皆様いかがお過ごしでいらっしゃいますか。なかなか涼しさがやって来ない9月でしたが、中秋の名月ということで、知り合いの方から頂いたお月様に添えるお団子を子供の時以来のお月見をしながら食べました。
9月は歌舞伎座で「妹背山婦女庭訓」の「太宰館花渡し」と「吉野川」の段を7年ぶりに演じさせていただきました。定高は大役であり、当代の尾上松録さんとは今回初めての上演でございましたし、また、市川染五郎さん、尾上左近さんとの「吉野川」ということで、皆様にご覧にいただけるできる限りの舞台を務めようと思う毎日でした。そのため休演日は、ひたすら自宅で休んでおりました。この9月は、台風がいくつかやってまいりまして、気候不順でもあり、また地方からいらっしゃる方の交通にもいろいろな問題があったのかもしれません。10月はどんな気候になりますか、少しでも清涼とした10月を迎えられるようにと願っています。

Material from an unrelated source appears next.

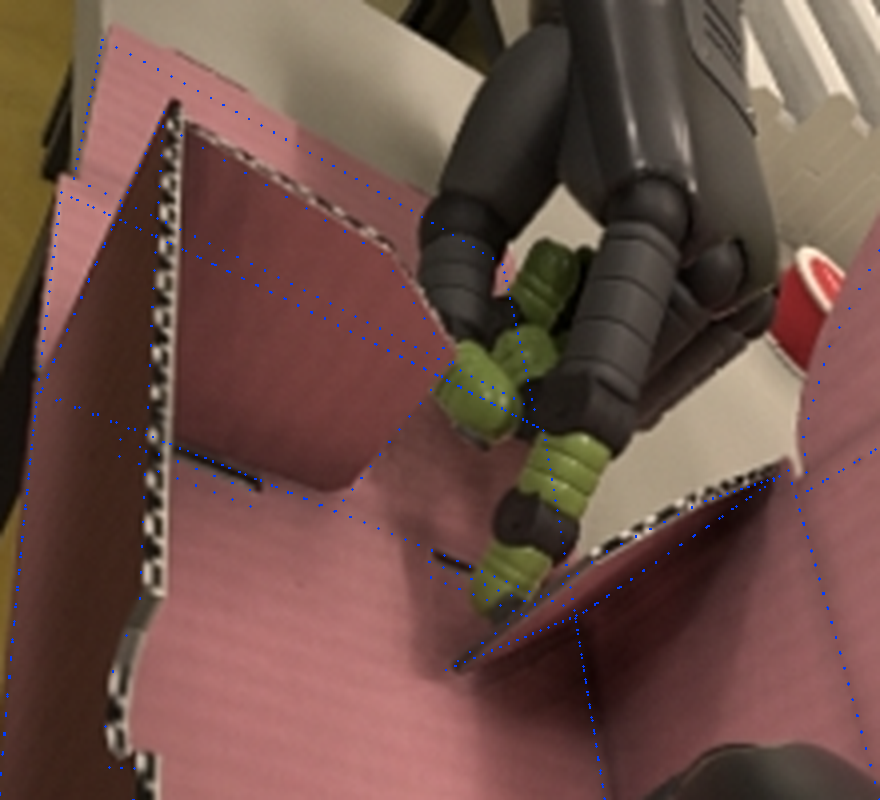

この10月は歌舞伎座では初めての「婦系図」を上演させていただきます。その後には「源氏物語」の「六条御息所の巻」も初めて上演させていただきます。片岡仁左衛門さんは過去3度ほど「婦系図」を上演なさっていらっしゃるようですが、私は40年ほど前に演舞場で二世中村吉右衛門さんと共演させて頂きまして以来今回が2度目になります。1回目が演舞場、2回目が歌舞伎座ということで、新派の演劇が歌舞伎座の枠にはまるかどうか大変心配でもありますが、仁左衛門さんとご一緒に精一杯務めさせていただきます。また偶然なのですが、この「源氏物語」の「六条御息所の巻」は言わば舞踊の「葵の上」にも出て来るところで、いずれは劇場で上演したいと思っておりましたお芝居でございます。新しく脚本を書いていただきまして、今井豊茂さんの演出で、私が監修もさせて頂きます。染五郎さんは初めての光源氏です。過去の多くの先輩から受け継がれてきた歌舞伎座での光源氏ですが、またここに新しい光源氏が生まれますことを大変嬉しく思っております。私のお役は、正妻の葵の上に嫉妬する六条御息所ですので、このお役なら何とか染五郎さんとご一緒できるのかなと思っております。年齢の差もありますので心配はしておりますが、できるだけ美しい「源氏物語」になりますように、歌舞伎座の制作の方々と御一緒に一生懸命舞台を創らせていただきます。
9月歌舞伎座の千秋楽を迎えまして、早速あくる日から10月のお稽古に入らせていただきまして、無事に初日を開けられるよう精一杯の毎日でございました。9月は大勢のお客様にご来場いただきまして大変嬉しく思いましたし、引き続きこの10月も大勢のお客様にご来場いただけますよう願っております。また、12月の演目も発表になりました。今年も充実した1年を送りたいなと思うこの秋でございます。 10月も歌舞伎座に全力をつくしたいと思っておりますので、皆様のご来場をお待ち申し上げております。皆様が素晴らしい秋をお過ごし下さるようにお祈り申し上げます。
十月大歌舞伎、婦系図と源氏物語を拝見しました。どちらもとても素晴らしかったです。
十二月の天守物語も今から楽しみにしています。